À 1100 milles derrière, le Néerlandais Mark Slats, deuxième aux commandes de son Rustler 36 Ohpen Maverick, a encore perdu 300 milles sur son rival Matmut la semaine dernière. Il a fait part de ses inquiétudes quant à l’état de ses drisses car, sans système d’enrouleur de voile, le changement constant des voiles provoque un frottement considérable. Un autre inconvénient est la nécessité de faire glisser les voiles vers le bas pour les affaler, ce qui rend l'intérieur du bateau à la fois humide et froid. Le combat pour la troisième place est beaucoup plus intense. Le tracker lundi matin à 08h00 indique que l’Irlandais n’a plus que 8 milles d’avance sur le voilier indien d’Abhilash Tomy, une réplique moderne de Suhaili de Sir Robin Knox-Johnston. Thuriya est la pochette surprise de ce 50ème anniversaire de la course originale du Sunday Times Golden Globe. Même Sir Robin avait prédit qu'il serait lent par rapport aux bateaux de production mais le voilier et son skipper se révèlent exceptionnellement rapides dans l’Océan Austral, après être passé de la 10ème à la 3ème place depuis le Cap de Bonne-Espérance.

L'Indien Abhilash Tomy avec son mentor Sir Robin Knox-Johnston à bord de Thuriya - un design de 1923 comme le Suhaili, démontrant ses qualités une fois de plus dans l'océan Austral.

Tomy et McGuckin sont maintenant en contact avec la VHF et échangent constamment avec une rivalité qui n’a d’égal que celle entre le Tradewind 35 Puffin de l’Américain-Hongrois Istvan Kopar, et Asteria, le Gaia 36 du Finlandais Tapio Lehtinen. Lundi, ils étaient à 37 milles l'un de l'autre, disputant la 7e place. Kopar est toujours en proie à des problèmes de régulateur d’allure et dans un rapport publié dimanche, il a ajouté : "Une bourrasque de 50 noeuds a déchiré mon foc et réduit mon seul pavillon américain en lambeaux pendant la nuit".

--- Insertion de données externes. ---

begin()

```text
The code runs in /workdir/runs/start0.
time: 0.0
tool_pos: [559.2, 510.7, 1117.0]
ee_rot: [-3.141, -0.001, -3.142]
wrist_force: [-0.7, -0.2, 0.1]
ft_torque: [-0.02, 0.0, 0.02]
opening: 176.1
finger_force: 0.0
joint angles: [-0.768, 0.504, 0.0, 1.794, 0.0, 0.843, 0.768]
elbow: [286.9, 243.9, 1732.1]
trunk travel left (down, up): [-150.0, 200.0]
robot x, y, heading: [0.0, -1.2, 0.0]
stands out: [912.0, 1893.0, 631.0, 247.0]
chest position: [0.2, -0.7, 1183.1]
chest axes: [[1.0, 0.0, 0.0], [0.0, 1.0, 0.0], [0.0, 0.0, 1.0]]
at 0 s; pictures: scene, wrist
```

L’Estonien Uku Randmaa a également participé à la bataille. Il a rapporté "30-50 nds. DERNIÈRE 24H. Pas de belles conditions pour naviguer ce week-end". Et lors de son appel sécuritaire à la Direction de course, a ajouté que son Rustler 36 One and All avait été frappé par une grosse vague qui avait fait éclater sa casquette en épais tissu et tordu l’armature en métal.

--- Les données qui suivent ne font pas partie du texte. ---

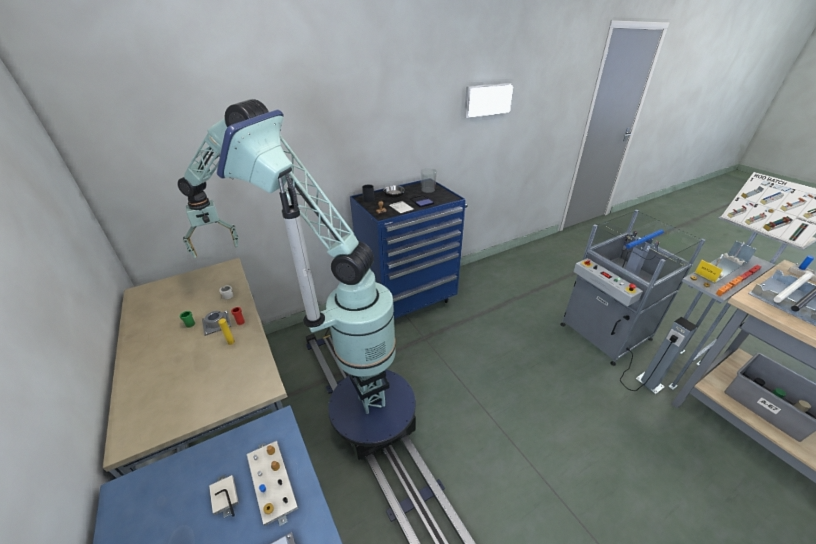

Mercredi dernier, le Français Loïc Lepage a quitté le Cap en catégorie Chichester suite à un arrêt forcé pour réparer sa radio BLU et ravitailler en eau douce son Nicholson 32 Laaland. Ces derniers temps, cette région d’Afrique a connu de graves pénuries d’eau, mais la marina a bénéficié d’une autorisation spéciale pour pouvoir ouvrir les vannes et permettre à Lepage de remplir ses réserves d’eau potable. Il a fait un départ parfait en traversant le courant Agulhas à son point le plus étroit puis a bénéficié de trois jours de courant Est avant de plonger vers les latitudes des 40èmes rugissant.

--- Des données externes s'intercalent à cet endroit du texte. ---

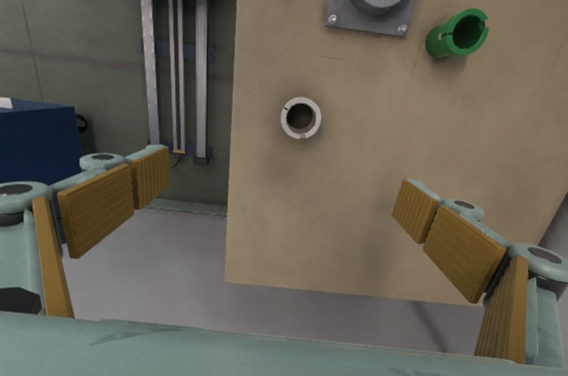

L'Australien Mark Sinclair a fait un arrêt impromptu à Table Bay pour déposer ses films, tout comme Bernard Moitessier, lors de la première édition il y a 50 ans. / Riaan Smit

Ce n’est pas le cas avec l’australien Mark Sinclair, qui a fait un arrêt impromptu à Table Bay jeudi pour déposer ses pellicules et ce qui semble avoir été un pèlerinage du lieu de naissance de son Lello 34 Coconut. Sinclair a rencontré trois autres propriétaires de Lello, qui ont récupéré son colis et ont écouté ses anecdotes. Riaan Smit a déclaré: "Il était de bonne humeur - avec Coconut - et comme s’il venait de sortir faire sa balade du dimanche après-midi."

Sinclair a peut-être été attiré par le paysage et les montagnes en décidant de faire le tour du Cap en continuant sur la côte est, malgré la promesse de vents légers et celle de devoir traverser le courant au point le plus large. Ce matin, Coconut, qui avait franchi le Cap de Bonne-Espérance en 9ème position vendredi dernier, était toujours en train de longer la côte à 1,4 milles au sud de Cape Seal et de se diriger vers Port Elizabeth. "Nous nous demandons s’il convient d’inaugurer une nouvelle catégorie « Hiscocks » pour Mark qui reflète sa passion de naviguer à travers le monde. J'espère qu'il rejoindra bientôt de nouveau la flotte GGR !" raconte Don McIntyre.